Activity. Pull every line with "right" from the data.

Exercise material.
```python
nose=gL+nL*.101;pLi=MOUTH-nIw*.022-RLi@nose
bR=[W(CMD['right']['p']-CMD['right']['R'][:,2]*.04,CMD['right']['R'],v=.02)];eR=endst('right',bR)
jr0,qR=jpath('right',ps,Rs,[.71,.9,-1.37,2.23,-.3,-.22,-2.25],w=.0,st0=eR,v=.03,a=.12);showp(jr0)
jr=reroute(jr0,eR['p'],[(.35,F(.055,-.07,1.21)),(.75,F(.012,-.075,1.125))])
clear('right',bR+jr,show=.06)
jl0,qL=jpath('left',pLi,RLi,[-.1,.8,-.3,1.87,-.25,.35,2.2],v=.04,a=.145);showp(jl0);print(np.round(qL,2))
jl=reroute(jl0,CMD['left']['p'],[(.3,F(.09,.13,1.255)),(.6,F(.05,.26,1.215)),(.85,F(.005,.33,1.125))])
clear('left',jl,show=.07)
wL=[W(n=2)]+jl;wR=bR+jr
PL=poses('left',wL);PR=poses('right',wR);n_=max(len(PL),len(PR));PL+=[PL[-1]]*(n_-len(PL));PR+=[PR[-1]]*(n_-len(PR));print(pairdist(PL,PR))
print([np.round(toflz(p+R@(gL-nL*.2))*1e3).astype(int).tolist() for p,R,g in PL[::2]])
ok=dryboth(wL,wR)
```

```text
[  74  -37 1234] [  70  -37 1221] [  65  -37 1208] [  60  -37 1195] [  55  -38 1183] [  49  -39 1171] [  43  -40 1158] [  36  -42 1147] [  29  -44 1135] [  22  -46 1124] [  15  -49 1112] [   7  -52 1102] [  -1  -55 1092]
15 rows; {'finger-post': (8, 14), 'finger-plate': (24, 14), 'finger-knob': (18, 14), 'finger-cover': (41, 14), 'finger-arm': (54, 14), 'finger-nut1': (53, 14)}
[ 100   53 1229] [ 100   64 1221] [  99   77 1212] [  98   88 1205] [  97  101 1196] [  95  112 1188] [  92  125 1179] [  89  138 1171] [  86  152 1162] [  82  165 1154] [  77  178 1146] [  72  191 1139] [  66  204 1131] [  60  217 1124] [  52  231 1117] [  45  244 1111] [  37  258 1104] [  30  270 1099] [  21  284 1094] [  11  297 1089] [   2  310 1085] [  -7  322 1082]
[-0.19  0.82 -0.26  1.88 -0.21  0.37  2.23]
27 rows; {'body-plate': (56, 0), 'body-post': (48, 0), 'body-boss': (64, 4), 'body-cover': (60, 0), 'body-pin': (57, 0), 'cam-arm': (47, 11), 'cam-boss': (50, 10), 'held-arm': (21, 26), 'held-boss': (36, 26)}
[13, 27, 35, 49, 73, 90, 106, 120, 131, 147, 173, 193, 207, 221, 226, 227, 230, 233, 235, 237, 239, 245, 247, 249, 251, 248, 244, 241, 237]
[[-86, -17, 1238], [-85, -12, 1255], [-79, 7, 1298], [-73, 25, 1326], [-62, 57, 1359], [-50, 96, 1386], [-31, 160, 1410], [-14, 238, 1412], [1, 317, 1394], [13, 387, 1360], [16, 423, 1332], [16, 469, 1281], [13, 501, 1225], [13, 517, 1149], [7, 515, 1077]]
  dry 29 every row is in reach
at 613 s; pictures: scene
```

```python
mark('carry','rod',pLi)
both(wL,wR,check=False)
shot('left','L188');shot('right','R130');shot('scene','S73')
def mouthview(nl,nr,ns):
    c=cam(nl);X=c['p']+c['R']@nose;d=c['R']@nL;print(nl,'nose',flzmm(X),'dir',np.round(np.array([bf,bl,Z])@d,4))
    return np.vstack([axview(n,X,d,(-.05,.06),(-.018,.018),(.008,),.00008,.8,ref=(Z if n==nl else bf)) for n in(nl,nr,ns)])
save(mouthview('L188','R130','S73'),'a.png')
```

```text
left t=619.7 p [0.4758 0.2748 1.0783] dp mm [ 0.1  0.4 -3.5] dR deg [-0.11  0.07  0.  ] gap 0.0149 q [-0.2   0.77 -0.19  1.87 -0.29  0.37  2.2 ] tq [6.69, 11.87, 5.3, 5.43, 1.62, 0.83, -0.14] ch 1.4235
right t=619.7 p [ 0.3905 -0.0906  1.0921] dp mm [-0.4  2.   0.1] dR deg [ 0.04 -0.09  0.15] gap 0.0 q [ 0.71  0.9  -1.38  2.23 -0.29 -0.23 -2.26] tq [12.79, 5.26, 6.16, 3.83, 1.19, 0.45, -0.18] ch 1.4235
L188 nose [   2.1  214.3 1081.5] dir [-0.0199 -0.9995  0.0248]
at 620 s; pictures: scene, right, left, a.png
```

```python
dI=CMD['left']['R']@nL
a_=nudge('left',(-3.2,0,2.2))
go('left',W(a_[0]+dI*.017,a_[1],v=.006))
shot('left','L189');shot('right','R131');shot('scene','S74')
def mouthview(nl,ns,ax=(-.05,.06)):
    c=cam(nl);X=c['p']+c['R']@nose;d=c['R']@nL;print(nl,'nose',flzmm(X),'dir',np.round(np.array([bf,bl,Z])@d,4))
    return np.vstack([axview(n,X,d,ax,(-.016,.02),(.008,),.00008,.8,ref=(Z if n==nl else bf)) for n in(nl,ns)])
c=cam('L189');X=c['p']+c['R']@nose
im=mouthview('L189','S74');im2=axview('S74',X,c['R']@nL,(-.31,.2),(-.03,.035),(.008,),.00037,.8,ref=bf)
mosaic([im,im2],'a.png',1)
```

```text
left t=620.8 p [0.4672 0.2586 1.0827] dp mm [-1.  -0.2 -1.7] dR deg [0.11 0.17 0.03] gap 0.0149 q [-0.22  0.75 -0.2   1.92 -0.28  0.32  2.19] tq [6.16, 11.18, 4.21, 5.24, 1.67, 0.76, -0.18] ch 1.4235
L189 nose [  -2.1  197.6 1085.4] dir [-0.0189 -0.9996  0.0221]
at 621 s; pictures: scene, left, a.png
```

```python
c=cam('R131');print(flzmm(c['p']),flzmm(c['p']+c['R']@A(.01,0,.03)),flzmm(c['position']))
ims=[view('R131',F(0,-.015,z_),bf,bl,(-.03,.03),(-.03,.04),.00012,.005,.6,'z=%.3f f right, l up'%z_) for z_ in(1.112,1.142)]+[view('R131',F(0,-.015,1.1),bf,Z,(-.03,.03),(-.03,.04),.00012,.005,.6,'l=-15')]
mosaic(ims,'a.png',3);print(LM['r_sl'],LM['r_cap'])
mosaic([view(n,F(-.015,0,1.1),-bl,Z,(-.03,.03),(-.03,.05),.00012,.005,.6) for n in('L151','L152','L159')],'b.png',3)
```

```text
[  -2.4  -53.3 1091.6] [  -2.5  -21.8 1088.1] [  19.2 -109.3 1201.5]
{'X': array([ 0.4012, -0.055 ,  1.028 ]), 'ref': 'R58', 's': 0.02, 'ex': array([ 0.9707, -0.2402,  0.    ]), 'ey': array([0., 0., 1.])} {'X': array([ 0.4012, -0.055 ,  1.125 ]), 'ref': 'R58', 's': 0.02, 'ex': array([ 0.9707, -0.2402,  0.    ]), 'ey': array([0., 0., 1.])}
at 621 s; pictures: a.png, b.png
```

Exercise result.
bR=[W(CMD['right']['p']-CMD['right']['R'][:,2]*.04,CMD['right']['R'],v=.02)];eR=endst('right',bR)
jr0,qR=jpath('right',ps,Rs,[.71,.9,-1.37,2.23,-.3,-.22,-2.25],w=.0,st0=eR,v=.03,a=.12);showp(jr0)
clear('right',bR+jr,show=.06)
PL=poses('left',wL);PR=poses('right',wR);n_=max(len(PL),len(PR));PL+=[PL[-1]]*(n_-len(PL));PR+=[PR[-1]]*(n_-len(PR));print(pairdist(PL,PR))
shot('left','L188');shot('right','R130');shot('scene','S73')
right t=619.7 p [ 0.3905 -0.0906  1.0921] dp mm [-0.4  2.   0.1] dR deg [ 0.04 -0.09  0.15] gap 0.0 q [ 0.71  0.9  -1.38  2.23 -0.29 -0.23 -2.26] tq [12.79, 5.26, 6.16, 3.83, 1.19, 0.45, -0.18] ch 1.4235
at 620 s; pictures: scene, right, left, a.png
shot('left','L189');shot('right','R131');shot('scene','S74')
ims=[view('R131',F(0,-.015,z_),bf,bl,(-.03,.03),(-.03,.04),.00012,.005,.6,'z=%.3f f right, l up'%z_) for z_ in(1.112,1.142)]+[view('R131',F(0,-.015,1.1),bf,Z,(-.03,.03),(-.03,.04),.00012,.005,.6,'l=-15')]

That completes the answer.